Hospitals Fail To Report Most Medical Errors And Mistakes
A little more than ten years after a federal report revealed that hospital errors were responsible for more than 98,000 number of injuries of deaths per year, a new report prepared by the inspector general for the U.S. Department of Health and Human Services reveals that the rate of medical mistakes is even higher than reported. The HHS medical error study concludes that just 1 in 7 hospital errors or accidents are reported, contrary to what is required by law. Additionally it is estimated that more than 130,000 Medicare patients have one or more “adverse events” in a single month.
According to the report, the adverse events included such preventable medical mistakes as medication errors – both in prescribing and giving – bedsores, hospital-acquired infections, delirium from excessive painkillers and excessive bleeding as the result of improperly administered blood thinners.
In 1999 the lack of reporting of medical mistakes was attributed to an alleged fear among hospital personnel about getting in trouble, job stability and lawsuits.
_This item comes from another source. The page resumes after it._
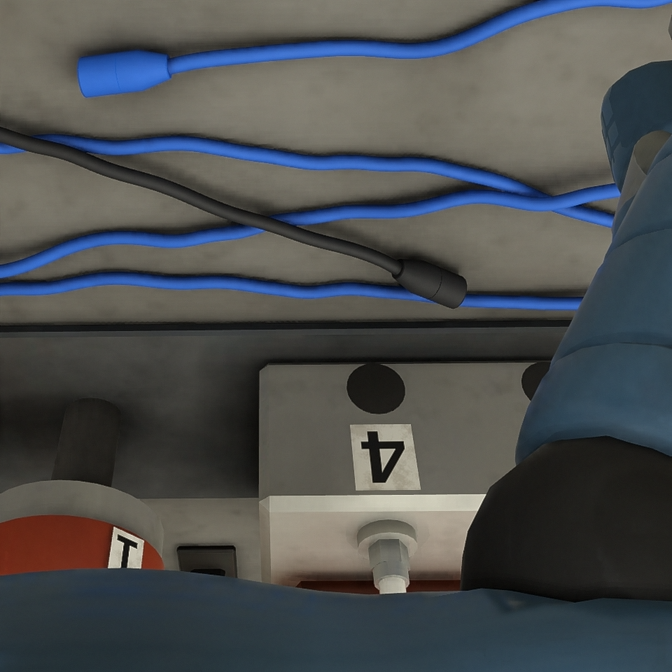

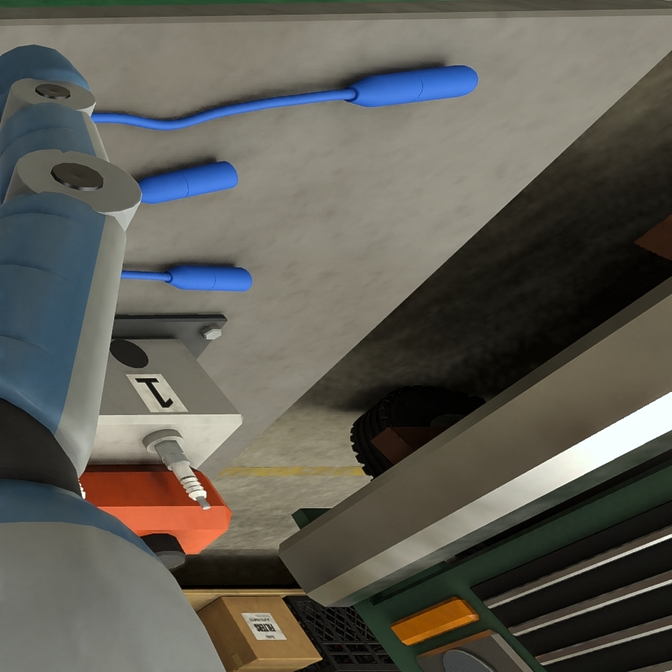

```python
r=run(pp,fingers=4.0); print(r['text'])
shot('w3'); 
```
As stated in a recent editorial in the New York Daily News, “Nowadays, the reason seems to be ineptitude.”
In fact preventable medical errors now rank as the sixth biggest killer in America, seriously injuring and even killing hundreds of thousands of Americans each year. And despite articles identifying the problems of negligent and reckless doctors or medical staff and the need for improved patient safety, medical mistakes continue to go unreported or underreported. In the intervening decade since the landmark report was issued little has changed by way of lessening the number of errors or in the reporting of problems.